Override Default Parameters with query_params

from terrakit import DataConnector

dc = DataConnector(connector_type="climate_data_store")

# Example 1: Get RCP 8.5 scenario data (future projections)
data_rcp85 = dc.connector.get_data(
    data_collection_name="projections-cordex-domains-single-levels",
    date_start="2050-01-01",
    date_end="2050-12-31",
    bbox=[-10, 35, 30, 60],
    bands=["2m_air_temperature"],
    query_params={"experiment": "rcp_8_5"}
)

# Example 2: Get high-resolution data (0.22°)
data_hires = dc.connector.get_data(
    data_collection_name="projections-cordex-domains-single-levels",
    date_start="2000-01-01",
    date_end="2000-12-31",
    bbox=[-10, 35, 30, 60],
    bands=["2m_air_temperature"],
    query_params={"horizontal_resolution": "0_22_degree_x_0_22_degree"}
)

# Example 3: Get 3-hourly data instead of daily mean
data_3hourly = dc.connector.get_data(
    data_collection_name="projections-cordex-domains-single-levels",
    date_start="2000-01-01",
    date_end="2000-01-07",
    bbox=[-10, 35, 30, 60],
    bands=["10m_wind_speed"],
    query_params={"temporal_resolution": "3_hourly"}
)

# Example 4: Specify GCM and RCM models
data_custom_models = dc.connector.get_data(
    data_collection_name="projections-cordex-domains-single-levels",
    date_start="2000-01-01",
    date_end="2000-12-31",
    bbox=[-10, 35, 30, 60],
    bands=["2m_air_temperature", "mean_precipitation_flux"],
    query_params={
        "gcm_model": "mohc_hadgem2_es",
        "rcm_model": "knmi_racmo22t"
    }
)

# Example 5: Multiple parameter overrides for future scenario
data_future = dc.connector.get_data(
    data_collection_name="projections-cordex-domains-single-levels",
    date_start="2080-01-01",
    date_end="2080-12-31",
    bbox=[-10, 35, 30, 60],
    bands=["2m_air_temperature", "mean_precipitation_flux"],
    query_params={
        "experiment": "rcp_4_5",
        "horizontal_resolution": "0_22_degree_x_0_22_degree",
        "temporal_resolution": "monthly_mean",
        "ensemble_member": "r12i1p1",
        "gcm_model": "ichec_ec_earth",
        "rcm_model": "smhi_rca4"
    }
)

Working with Different CORDEX Domains

from terrakit import DataConnector

dc = DataConnector(connector_type="climate_data_store")

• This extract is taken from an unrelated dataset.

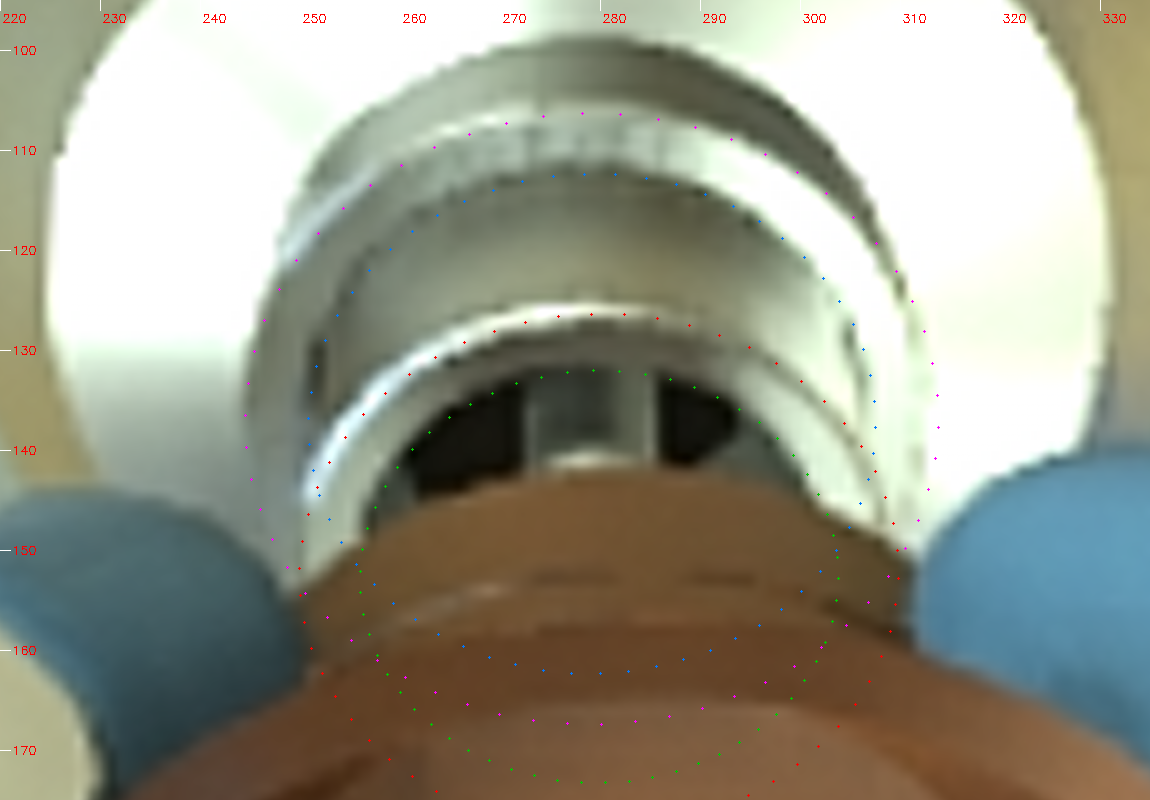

# List all available CORDEX domains
domains = dc.connector.list_cordex_domains()
print(f"Available domains: {list(domains.keys())}")

# Get information for a specific domain
eur_info = dc.connector.get_cordex_domain_info("EUR-44")
print(f"Europe domain: {eur_info}")

# Download data for different regions
# North America
data_nam = dc.connector.get_data(
    data_collection_name="projections-cordex-domains-single-levels",
    date_start="2000-01-01",
    date_end="2000-12-31",
    bbox=[-120, 25, -70, 50],  # Automatically mapped to NAM-44
    bands=["2m_air_temperature"]
)

# Africa
data_afr = dc.connector.get_data(
    data_collection_name="projections-cordex-domains-single-levels",
    date_start="2000-01-01",
    date_end="2000-12-31",
    bbox=[10, -10, 40, 20],  # Automatically mapped to AFR-44
    bands=["2m_air_temperature"]
)

Comparing Historical and Future Scenarios

from terrakit import DataConnector

dc = DataConnector(connector_type="climate_data_store")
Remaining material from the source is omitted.